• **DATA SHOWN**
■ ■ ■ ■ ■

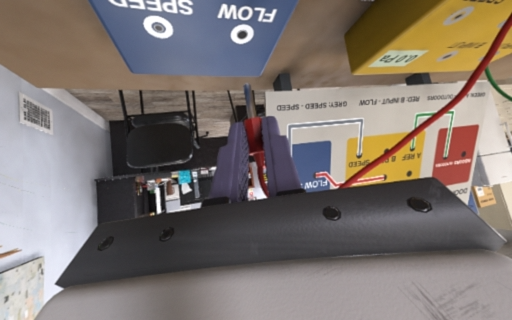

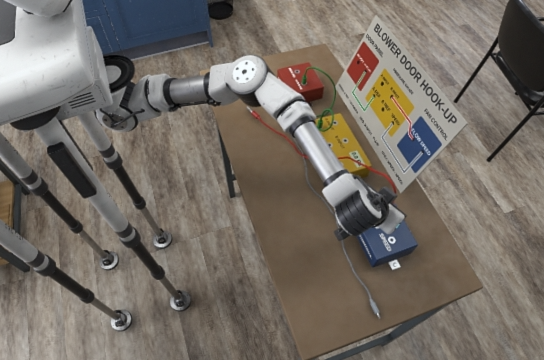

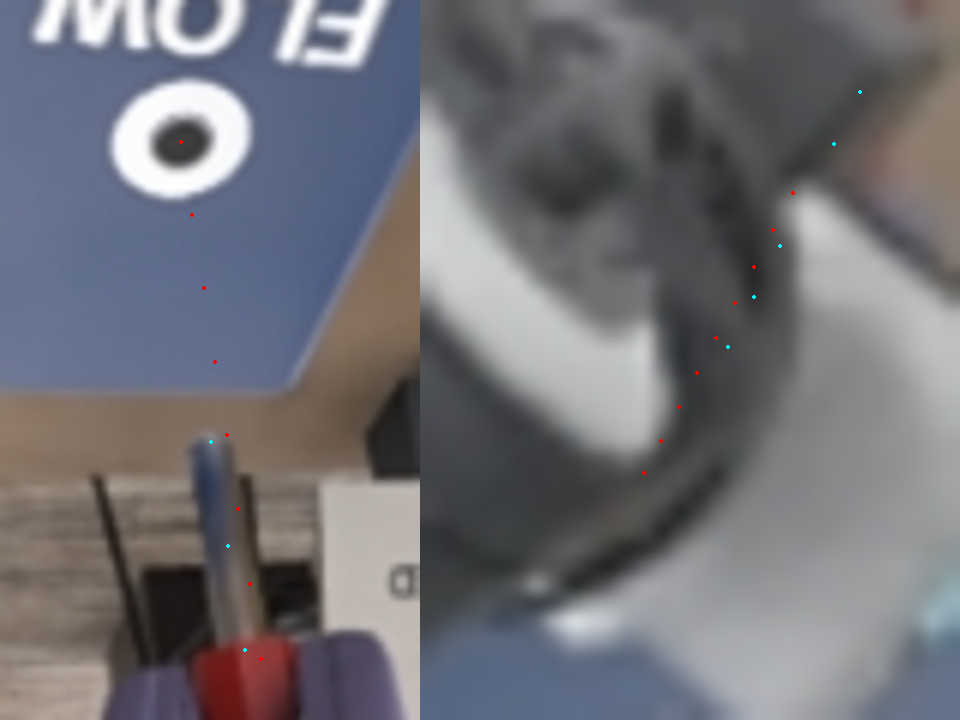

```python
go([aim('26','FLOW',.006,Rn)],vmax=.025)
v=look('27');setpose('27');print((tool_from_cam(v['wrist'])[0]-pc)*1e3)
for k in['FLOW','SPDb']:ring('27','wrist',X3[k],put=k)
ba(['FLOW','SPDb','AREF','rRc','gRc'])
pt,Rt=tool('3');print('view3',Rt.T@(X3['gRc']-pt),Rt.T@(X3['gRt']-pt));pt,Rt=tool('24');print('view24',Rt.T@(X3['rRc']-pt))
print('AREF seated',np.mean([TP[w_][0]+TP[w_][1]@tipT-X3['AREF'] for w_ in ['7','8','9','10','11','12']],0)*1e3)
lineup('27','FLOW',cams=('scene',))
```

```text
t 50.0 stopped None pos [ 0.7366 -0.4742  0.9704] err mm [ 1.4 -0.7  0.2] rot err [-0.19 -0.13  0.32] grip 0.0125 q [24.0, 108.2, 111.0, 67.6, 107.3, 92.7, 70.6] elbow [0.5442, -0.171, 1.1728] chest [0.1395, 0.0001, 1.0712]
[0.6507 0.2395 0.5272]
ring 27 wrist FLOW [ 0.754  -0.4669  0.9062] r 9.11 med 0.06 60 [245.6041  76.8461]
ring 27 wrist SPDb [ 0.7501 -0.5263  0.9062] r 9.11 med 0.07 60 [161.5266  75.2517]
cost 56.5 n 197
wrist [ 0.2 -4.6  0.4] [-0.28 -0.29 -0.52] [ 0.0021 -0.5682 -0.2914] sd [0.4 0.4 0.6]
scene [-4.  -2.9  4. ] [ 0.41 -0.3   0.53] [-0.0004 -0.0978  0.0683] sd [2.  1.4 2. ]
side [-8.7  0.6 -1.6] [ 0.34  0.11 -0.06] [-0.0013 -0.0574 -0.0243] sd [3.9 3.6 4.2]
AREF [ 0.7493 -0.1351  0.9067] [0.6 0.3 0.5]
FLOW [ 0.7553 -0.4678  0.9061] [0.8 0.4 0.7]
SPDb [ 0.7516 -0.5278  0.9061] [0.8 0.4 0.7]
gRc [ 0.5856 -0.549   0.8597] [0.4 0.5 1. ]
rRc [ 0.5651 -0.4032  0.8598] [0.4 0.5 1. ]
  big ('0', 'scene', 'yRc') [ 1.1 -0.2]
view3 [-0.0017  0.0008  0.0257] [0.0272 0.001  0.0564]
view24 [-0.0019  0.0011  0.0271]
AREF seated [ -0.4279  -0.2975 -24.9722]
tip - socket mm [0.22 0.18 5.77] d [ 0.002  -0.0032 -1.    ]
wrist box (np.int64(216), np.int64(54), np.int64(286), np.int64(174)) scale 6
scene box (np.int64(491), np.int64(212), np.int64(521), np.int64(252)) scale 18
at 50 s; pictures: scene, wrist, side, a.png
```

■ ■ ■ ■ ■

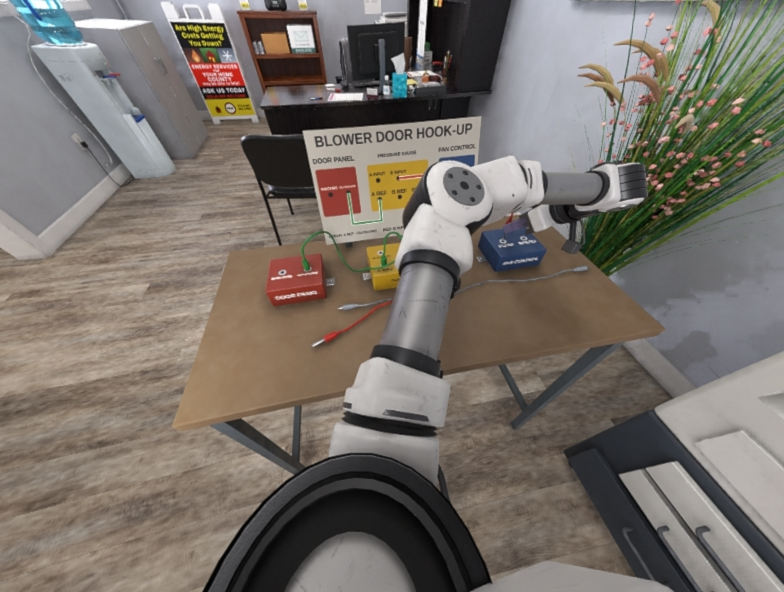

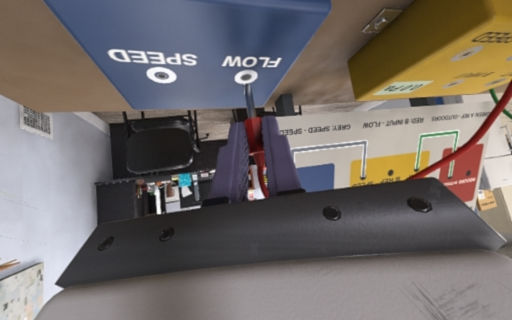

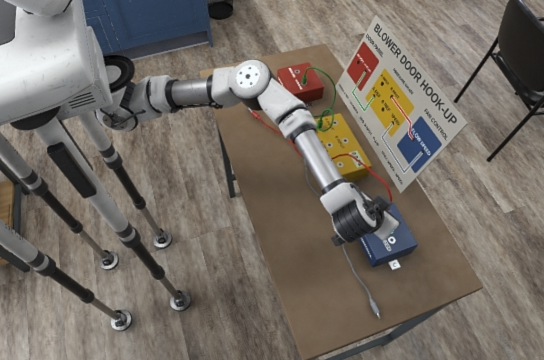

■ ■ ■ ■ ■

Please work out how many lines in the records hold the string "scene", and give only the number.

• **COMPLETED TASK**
5